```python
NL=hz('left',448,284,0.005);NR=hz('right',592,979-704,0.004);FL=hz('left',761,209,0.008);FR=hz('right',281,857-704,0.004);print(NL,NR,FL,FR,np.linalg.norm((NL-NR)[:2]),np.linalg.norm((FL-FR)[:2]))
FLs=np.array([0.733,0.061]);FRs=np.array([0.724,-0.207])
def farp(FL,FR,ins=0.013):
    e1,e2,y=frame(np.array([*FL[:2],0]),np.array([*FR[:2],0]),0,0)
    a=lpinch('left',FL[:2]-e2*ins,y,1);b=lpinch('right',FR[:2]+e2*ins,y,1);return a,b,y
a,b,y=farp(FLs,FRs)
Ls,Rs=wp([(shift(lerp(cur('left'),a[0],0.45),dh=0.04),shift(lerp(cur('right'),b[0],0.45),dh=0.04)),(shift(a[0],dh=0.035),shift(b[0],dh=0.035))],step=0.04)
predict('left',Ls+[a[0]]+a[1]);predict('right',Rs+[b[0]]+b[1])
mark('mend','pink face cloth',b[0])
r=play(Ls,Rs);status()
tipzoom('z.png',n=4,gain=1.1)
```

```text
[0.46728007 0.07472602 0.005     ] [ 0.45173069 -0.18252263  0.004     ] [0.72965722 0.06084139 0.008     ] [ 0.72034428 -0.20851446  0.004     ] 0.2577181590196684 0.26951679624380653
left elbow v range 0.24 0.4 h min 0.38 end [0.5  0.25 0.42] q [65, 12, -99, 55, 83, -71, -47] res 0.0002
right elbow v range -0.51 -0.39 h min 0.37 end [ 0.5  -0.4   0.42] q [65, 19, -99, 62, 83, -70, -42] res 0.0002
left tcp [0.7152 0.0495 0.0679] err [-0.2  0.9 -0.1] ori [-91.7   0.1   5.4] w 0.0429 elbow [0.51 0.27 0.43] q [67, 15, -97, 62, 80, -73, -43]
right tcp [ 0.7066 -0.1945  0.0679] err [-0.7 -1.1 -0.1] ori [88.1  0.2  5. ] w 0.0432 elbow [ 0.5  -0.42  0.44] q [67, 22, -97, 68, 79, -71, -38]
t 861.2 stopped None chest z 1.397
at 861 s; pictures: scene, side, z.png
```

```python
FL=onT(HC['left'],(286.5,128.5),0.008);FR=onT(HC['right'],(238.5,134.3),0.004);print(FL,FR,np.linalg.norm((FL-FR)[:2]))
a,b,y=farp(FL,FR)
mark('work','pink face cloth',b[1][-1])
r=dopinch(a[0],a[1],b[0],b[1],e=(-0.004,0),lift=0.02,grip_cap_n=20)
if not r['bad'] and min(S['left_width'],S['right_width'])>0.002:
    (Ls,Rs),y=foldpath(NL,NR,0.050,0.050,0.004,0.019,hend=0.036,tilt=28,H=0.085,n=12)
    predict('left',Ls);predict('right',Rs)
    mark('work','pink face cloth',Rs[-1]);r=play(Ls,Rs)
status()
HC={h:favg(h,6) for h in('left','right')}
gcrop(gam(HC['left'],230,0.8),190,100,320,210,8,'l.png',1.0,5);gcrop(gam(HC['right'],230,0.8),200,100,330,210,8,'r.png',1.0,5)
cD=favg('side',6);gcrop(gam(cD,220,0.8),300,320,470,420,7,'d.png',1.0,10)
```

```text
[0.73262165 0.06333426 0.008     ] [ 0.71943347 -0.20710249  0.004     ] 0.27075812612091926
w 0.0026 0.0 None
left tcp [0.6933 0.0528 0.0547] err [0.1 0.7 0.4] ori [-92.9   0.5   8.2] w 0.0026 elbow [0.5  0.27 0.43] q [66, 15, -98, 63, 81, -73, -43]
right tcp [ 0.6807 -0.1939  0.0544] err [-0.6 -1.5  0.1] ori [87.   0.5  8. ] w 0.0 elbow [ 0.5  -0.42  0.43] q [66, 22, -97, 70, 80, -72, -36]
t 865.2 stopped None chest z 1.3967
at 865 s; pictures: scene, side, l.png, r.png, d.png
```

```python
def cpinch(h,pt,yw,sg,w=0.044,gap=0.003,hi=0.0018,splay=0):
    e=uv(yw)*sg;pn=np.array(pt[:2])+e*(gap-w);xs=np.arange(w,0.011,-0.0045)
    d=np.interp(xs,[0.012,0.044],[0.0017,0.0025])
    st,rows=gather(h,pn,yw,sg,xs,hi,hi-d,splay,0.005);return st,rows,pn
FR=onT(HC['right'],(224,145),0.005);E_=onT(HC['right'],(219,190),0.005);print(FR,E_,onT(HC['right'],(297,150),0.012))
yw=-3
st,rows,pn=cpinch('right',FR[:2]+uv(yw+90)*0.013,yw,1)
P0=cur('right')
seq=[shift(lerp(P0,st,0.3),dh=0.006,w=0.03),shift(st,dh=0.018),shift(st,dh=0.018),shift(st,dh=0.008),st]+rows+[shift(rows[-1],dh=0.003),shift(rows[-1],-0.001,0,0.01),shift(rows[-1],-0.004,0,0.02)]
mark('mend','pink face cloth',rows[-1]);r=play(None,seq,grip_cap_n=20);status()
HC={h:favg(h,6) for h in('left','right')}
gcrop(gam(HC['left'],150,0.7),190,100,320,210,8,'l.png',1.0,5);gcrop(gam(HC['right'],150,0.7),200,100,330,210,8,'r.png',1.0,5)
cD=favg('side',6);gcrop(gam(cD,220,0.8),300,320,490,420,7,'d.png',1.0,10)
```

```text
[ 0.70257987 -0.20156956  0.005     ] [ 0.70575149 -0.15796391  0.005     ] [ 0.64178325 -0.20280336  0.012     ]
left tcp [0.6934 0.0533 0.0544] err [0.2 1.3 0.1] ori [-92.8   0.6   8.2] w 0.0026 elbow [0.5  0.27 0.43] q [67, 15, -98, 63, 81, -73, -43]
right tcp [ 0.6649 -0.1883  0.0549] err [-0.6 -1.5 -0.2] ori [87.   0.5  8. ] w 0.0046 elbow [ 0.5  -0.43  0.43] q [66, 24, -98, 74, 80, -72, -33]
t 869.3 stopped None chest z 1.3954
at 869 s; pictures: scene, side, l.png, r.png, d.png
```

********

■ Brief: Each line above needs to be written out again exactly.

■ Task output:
```python
NL=hz('left',448,284,0.005);NR=hz('right',592,979-704,0.004);FL=hz('left',761,209,0.008);FR=hz('right',281,857-704,0.004);print(NL,NR,FL,FR,np.linalg.norm((NL-NR)[:2]),np.linalg.norm((FL-FR)[:2]))
FLs=np.array([0.733,0.061]);FRs=np.array([0.724,-0.207])
def farp(FL,FR,ins=0.013):
    e1,e2,y=frame(np.array([*FL[:2],0]),np.array([*FR[:2],0]),0,0)
    a=lpinch('left',FL[:2]-e2*ins,y,1);b=lpinch('right',FR[:2]+e2*ins,y,1);return a,b,y
a,b,y=farp(FLs,FRs)
Ls,Rs=wp([(shift(lerp(cur('left'),a[0],0.45),dh=0.04),shift(lerp(cur('right'),b[0],0.45),dh=0.04)),(shift(a[0],dh=0.035),shift(b[0],dh=0.035))],step=0.04)
predict('left',Ls+[a[0]]+a[1]);predict('right',Rs+[b[0]]+b[1])
mark('mend','pink face cloth',b[0])
r=play(Ls,Rs);status()
tipzoom('z.png',n=4,gain=1.1)
```

```text
[0.46728007 0.07472602 0.005     ] [ 0.45173069 -0.18252263  0.004     ] [0.72965722 0.06084139 0.008     ] [ 0.72034428 -0.20851446  0.004     ] 0.2577181590196684 0.26951679624380653
left elbow v range 0.24 0.4 h min 0.38 end [0.5  0.25 0.42] q [65, 12, -99, 55, 83, -71, -47] res 0.0002
right elbow v range -0.51 -0.39 h min 0.37 end [ 0.5  -0.4   0.42] q [65, 19, -99, 62, 83, -70, -42] res 0.0002
left tcp [0.7152 0.0495 0.0679] err [-0.2  0.9 -0.1] ori [-91.7   0.1   5.4] w 0.0429 elbow [0.51 0.27 0.43] q [67, 15, -97, 62, 80, -73, -43]
right tcp [ 0.7066 -0.1945  0.0679] err [-0.7 -1.1 -0.1] ori [88.1  0.2  5. ] w 0.0432 elbow [ 0.5  -0.42  0.44] q [67, 22, -97, 68, 79, -71, -38]
t 861.2 stopped None chest z 1.397
at 861 s; pictures: scene, side, z.png
```

```python
FL=onT(HC['left'],(286.5,128.5),0.008);FR=onT(HC['right'],(238.5,134.3),0.004);print(FL,FR,np.linalg.norm((FL-FR)[:2]))
a,b,y=farp(FL,FR)
mark('work','pink face cloth',b[1][-1])
r=dopinch(a[0],a[1],b[0],b[1],e=(-0.004,0),lift=0.02,grip_cap_n=20)
if not r['bad'] and min(S['left_width'],S['right_width'])>0.002:
    (Ls,Rs),y=foldpath(NL,NR,0.050,0.050,0.004,0.019,hend=0.036,tilt=28,H=0.085,n=12)
    predict('left',Ls);predict('right',Rs)
    mark('work','pink face cloth',Rs[-1]);r=play(Ls,Rs)
status()
HC={h:favg(h,6) for h in('left','right')}
gcrop(gam(HC['left'],230,0.8),190,100,320,210,8,'l.png',1.0,5);gcrop(gam(HC['right'],230,0.8),200,100,330,210,8,'r.png',1.0,5)
cD=favg('side',6);gcrop(gam(cD,220,0.8),300,320,470,420,7,'d.png',1.0,10)
```

```text
[0.73262165 0.06333426 0.008     ] [ 0.71943347 -0.20710249  0.004     ] 0.27075812612091926
w 0.0026 0.0 None
left tcp [0.6933 0.0528 0.0547] err [0.1 0.7 0.4] ori [-92.9   0.5   8.2] w 0.0026 elbow [0.5  0.27 0.43] q [66, 15, -98, 63, 81, -73, -43]
right tcp [ 0.6807 -0.1939  0.0544] err [-0.6 -1.5  0.1] ori [87.   0.5  8. ] w 0.0 elbow [ 0.5  -0.42  0.43] q [66, 22, -97, 70, 80, -72, -36]
t 865.2 stopped None chest z 1.3967
at 865 s; pictures: scene, side, l.png, r.png, d.png
```

```python
def cpinch(h,pt,yw,sg,w=0.044,gap=0.003,hi=0.0018,splay=0):
    e=uv(yw)*sg;pn=np.array(pt[:2])+e*(gap-w);xs=np.arange(w,0.011,-0.0045)
    d=np.interp(xs,[0.012,0.044],[0.0017,0.0025])
    st,rows=gather(h,pn,yw,sg,xs,hi,hi-d,splay,0.005);return st,rows,pn
FR=onT(HC['right'],(224,145),0.005);E_=onT(HC['right'],(219,190),0.005);print(FR,E_,onT(HC['right'],(297,150),0.012))
yw=-3
st,rows,pn=cpinch('right',FR[:2]+uv(yw+90)*0.013,yw,1)
P0=cur('right')
seq=[shift(lerp(P0,st,0.3),dh=0.006,w=0.03),shift(st,dh=0.018),shift(st,dh=0.018),shift(st,dh=0.008),st]+rows+[shift(rows[-1],dh=0.003),shift(rows[-1],-0.001,0,0.01),shift(rows[-1],-0.004,0,0.02)]
mark('mend','pink face cloth',rows[-1]);r=play(None,seq,grip_cap_n=20);status()
HC={h:favg(h,6) for h in('left','right')}
gcrop(gam(HC['left'],150,0.7),190,100,320,210,8,'l.png',1.0,5);gcrop(gam(HC['right'],150,0.7),200,100,330,210,8,'r.png',1.0,5)
cD=favg('side',6);gcrop(gam(cD,220,0.8),300,320,490,420,7,'d.png',1.0,10)
```

```text
[ 0.70257987 -0.20156956  0.005     ] [ 0.70575149 -0.15796391  0.005     ] [ 0.64178325 -0.20280336  0.012     ]
left tcp [0.6934 0.0533 0.0544] err [0.2 1.3 0.1] ori [-92.8   0.6   8.2] w 0.0026 elbow [0.5  0.27 0.43] q [67, 15, -98, 63, 81, -73, -43]
right tcp [ 0.6649 -0.1883  0.0549] err [-0.6 -1.5 -0.2] ori [87.   0.5  8. ] w 0.0046 elbow [ 0.5  -0.43  0.43] q [66, 24, -98, 74, 80, -72, -33]
t 869.3 stopped None chest z 1.3954
at 869 s; pictures: scene, side, l.png, r.png, d.png
```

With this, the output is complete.